お客様 事例
2019年07月26日
遺言書(連名で作成することの可否)
東京都江戸川区一之江のお客様の事例
子供がいないご夫婦の方より、「それぞれ相手方に遺言を遺したい」というご相談を受けました。
そのご夫婦は、それぞれの兄弟姉妹の方とあまりお付き合いがなく、「相続開始後に遺産分割協議をすることは避けたい」とのことでした。
私がそれぞれの遺言書の種類のメリット・デメリットをご説明したら、ご夫婦は自筆証書遺言を選択されました。(自筆証書遺言は相続開始後に検認の手続きが必要なのですが、それは構わないそうです。)
遺言の内容としては「自分のすべての財産を相手方に相続する。」、「遺言執行者は相手方とする。」というものでした。
そこで、ご夫婦より次のご質問を受けました。
「遺言書を連名にして一つにまとめられますか?」
遺言の内容がほとんど同じ場合には、遺言書を連名で書いて一つにまとめたくなるお気持ちはわかりますが、連名による遺言書は無効とされています。
また、この事例の場合、一方が亡くなり遺言の効力が発生すると、もう一方の遺言は相手方がいなくなり効力が無くなります。

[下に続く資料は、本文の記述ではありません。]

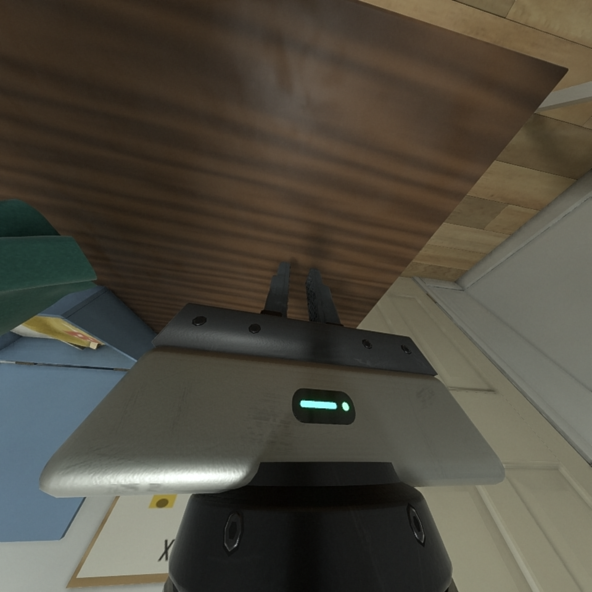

(もう一方が亡くなったときに、既に亡くなっている相手方の兄弟姉妹に相続されるわけではありません。)
遺言は一度書いても後で内容を変更することができますし、取消しをすることもできます。相続人間の争いになることを避けるためにも、このご夫婦のように早めに対策を取っておくことは大切だと思います。